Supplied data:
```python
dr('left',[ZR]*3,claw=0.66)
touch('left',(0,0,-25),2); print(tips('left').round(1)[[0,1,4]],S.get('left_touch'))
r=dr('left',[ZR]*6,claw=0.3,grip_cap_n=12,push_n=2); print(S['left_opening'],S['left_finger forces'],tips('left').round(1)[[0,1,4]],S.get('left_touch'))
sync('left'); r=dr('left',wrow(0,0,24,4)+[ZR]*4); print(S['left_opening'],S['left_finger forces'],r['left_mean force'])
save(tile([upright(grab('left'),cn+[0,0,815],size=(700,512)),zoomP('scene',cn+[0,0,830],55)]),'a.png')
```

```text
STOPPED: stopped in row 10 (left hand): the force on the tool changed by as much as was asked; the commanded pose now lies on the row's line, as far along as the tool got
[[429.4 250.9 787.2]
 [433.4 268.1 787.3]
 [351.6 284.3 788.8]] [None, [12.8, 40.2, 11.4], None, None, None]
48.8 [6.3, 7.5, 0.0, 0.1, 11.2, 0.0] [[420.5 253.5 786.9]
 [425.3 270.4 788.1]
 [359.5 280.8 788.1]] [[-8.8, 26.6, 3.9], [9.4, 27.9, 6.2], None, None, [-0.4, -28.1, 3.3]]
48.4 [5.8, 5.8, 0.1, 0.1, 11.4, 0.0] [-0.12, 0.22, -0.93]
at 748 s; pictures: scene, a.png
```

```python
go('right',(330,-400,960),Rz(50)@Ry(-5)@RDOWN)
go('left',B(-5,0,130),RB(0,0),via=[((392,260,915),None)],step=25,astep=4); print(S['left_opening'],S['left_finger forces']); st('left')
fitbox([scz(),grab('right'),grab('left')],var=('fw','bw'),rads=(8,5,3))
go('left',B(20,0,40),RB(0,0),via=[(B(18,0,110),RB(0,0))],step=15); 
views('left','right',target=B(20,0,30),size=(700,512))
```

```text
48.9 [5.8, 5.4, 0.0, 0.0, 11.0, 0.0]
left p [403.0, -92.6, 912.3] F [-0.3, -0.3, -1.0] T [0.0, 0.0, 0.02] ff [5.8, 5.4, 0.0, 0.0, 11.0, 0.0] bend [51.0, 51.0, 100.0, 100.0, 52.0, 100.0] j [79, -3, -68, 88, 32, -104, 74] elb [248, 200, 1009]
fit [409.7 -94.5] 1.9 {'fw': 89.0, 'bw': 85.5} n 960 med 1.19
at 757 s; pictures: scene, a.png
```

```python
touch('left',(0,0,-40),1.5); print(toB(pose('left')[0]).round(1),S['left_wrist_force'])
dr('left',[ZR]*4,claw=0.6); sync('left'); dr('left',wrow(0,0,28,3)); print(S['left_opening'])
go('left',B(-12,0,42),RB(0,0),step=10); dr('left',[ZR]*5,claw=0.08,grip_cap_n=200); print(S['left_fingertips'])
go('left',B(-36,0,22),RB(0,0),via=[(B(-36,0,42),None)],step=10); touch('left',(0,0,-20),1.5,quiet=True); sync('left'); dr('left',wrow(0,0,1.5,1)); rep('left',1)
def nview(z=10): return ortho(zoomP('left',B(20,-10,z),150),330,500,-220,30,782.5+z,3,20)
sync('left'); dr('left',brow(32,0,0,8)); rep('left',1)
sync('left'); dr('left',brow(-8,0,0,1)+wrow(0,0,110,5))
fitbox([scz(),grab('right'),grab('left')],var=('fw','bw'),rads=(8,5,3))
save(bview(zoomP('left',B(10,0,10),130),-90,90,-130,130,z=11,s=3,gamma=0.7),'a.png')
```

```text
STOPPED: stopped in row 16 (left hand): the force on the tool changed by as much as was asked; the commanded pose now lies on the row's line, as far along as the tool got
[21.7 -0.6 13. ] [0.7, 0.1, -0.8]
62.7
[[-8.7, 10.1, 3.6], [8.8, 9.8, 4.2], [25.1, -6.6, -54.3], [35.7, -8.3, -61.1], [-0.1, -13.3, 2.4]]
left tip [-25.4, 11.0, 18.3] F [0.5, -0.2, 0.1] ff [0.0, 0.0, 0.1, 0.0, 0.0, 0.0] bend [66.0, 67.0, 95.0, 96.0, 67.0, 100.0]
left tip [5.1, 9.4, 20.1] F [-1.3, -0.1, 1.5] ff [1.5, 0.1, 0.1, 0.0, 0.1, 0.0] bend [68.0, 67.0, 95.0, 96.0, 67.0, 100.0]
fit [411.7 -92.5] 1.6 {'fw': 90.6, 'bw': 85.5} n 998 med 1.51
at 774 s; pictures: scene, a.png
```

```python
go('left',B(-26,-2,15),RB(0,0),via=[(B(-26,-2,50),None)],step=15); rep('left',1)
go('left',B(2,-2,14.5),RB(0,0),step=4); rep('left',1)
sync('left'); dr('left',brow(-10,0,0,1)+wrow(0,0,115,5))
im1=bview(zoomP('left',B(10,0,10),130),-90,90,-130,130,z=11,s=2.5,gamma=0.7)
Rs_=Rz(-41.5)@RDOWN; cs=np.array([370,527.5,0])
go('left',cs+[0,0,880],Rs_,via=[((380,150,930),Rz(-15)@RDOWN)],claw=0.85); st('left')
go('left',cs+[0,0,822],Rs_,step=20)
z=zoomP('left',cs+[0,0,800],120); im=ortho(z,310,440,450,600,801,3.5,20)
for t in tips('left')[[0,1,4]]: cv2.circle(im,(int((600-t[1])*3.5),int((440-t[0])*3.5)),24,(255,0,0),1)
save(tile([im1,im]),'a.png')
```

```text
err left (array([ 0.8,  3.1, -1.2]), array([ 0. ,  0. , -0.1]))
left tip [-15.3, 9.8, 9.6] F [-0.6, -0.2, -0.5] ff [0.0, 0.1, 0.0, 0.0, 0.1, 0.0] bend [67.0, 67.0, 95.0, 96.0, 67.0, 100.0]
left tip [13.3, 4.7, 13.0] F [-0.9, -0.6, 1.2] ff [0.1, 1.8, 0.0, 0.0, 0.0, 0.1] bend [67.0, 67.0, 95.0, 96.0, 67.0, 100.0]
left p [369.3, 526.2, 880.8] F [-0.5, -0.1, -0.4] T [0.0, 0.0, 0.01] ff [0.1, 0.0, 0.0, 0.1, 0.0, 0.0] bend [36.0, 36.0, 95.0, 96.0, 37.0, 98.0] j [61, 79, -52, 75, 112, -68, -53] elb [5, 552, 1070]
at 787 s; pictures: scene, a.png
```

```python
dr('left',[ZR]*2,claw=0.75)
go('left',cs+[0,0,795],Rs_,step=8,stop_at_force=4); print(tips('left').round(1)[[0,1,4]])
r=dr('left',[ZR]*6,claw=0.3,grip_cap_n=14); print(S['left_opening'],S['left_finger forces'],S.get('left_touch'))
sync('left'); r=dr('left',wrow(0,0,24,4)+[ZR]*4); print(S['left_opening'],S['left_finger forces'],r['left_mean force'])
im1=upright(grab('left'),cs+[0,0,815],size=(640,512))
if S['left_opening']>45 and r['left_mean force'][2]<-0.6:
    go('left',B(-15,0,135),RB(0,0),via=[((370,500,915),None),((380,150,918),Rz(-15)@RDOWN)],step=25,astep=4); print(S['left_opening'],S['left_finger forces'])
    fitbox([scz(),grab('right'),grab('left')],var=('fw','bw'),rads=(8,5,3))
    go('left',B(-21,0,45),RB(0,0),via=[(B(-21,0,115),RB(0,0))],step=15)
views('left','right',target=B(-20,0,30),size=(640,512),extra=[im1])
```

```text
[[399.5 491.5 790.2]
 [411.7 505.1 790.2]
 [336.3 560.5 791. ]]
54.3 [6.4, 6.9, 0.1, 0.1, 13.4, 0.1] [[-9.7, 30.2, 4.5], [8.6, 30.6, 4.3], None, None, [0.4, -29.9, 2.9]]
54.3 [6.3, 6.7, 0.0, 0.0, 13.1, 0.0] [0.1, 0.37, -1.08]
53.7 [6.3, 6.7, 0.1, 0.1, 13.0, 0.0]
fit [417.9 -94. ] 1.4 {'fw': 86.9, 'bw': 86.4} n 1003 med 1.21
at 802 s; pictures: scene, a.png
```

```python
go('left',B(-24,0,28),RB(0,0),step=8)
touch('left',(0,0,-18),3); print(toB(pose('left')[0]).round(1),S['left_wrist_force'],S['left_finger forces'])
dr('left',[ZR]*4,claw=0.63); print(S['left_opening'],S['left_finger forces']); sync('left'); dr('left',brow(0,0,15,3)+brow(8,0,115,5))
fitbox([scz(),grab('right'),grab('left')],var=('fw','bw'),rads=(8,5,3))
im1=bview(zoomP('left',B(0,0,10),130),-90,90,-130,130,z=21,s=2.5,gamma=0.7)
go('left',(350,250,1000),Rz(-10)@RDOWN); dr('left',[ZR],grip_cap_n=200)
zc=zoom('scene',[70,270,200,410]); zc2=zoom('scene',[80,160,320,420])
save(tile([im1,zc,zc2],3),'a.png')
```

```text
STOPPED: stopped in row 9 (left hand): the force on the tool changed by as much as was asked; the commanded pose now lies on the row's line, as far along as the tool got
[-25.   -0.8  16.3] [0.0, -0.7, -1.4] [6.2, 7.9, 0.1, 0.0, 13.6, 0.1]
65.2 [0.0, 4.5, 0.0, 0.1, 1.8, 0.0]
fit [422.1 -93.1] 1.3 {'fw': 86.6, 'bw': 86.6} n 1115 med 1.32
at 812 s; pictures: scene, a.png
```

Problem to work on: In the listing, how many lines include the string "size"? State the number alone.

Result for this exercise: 4